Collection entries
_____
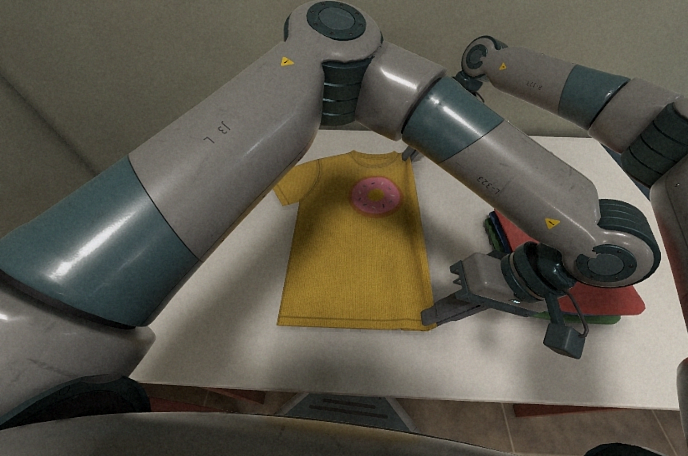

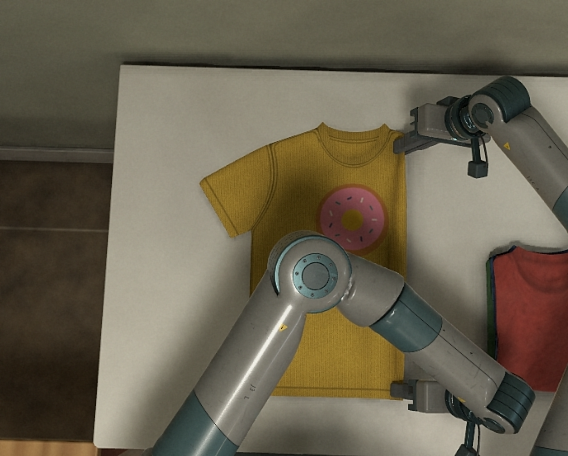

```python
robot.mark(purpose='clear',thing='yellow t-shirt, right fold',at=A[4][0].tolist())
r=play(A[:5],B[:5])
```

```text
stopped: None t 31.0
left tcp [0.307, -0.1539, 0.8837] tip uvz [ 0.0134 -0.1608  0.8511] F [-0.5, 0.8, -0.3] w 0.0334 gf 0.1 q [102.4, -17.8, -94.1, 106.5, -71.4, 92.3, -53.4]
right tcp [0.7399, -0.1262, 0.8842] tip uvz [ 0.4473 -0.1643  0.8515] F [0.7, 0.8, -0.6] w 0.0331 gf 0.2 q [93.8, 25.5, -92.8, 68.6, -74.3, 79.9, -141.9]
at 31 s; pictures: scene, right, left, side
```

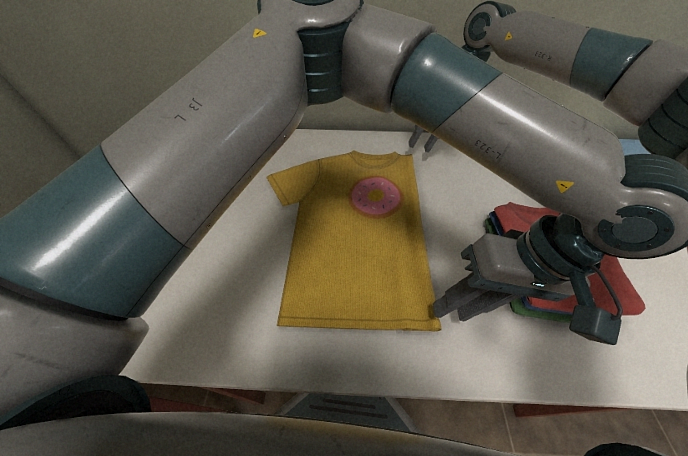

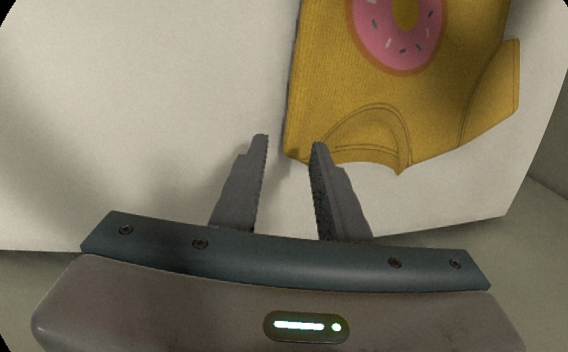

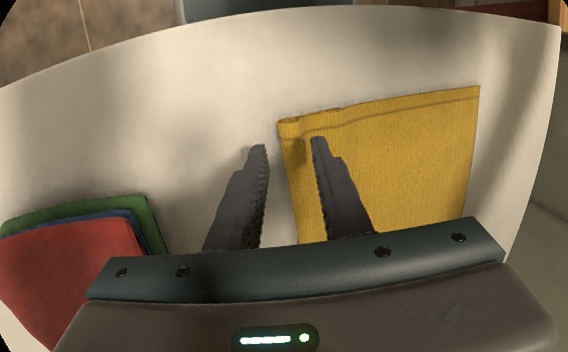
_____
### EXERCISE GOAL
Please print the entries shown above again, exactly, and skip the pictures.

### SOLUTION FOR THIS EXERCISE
```python
robot.mark(purpose='clear',thing='yellow t-shirt, right fold',at=A[4][0].tolist())
r=play(A[:5],B[:5])
```

```text
stopped: None t 31.0
left tcp [0.307, -0.1539, 0.8837] tip uvz [ 0.0134 -0.1608  0.8511] F [-0.5, 0.8, -0.3] w 0.0334 gf 0.1 q [102.4, -17.8, -94.1, 106.5, -71.4, 92.3, -53.4]
right tcp [0.7399, -0.1262, 0.8842] tip uvz [ 0.4473 -0.1643  0.8515] F [0.7, 0.8, -0.6] w 0.0331 gf 0.2 q [93.8, 25.5, -92.8, 68.6, -74.3, 79.9, -141.9]
at 31 s; pictures: scene, right, left, side
```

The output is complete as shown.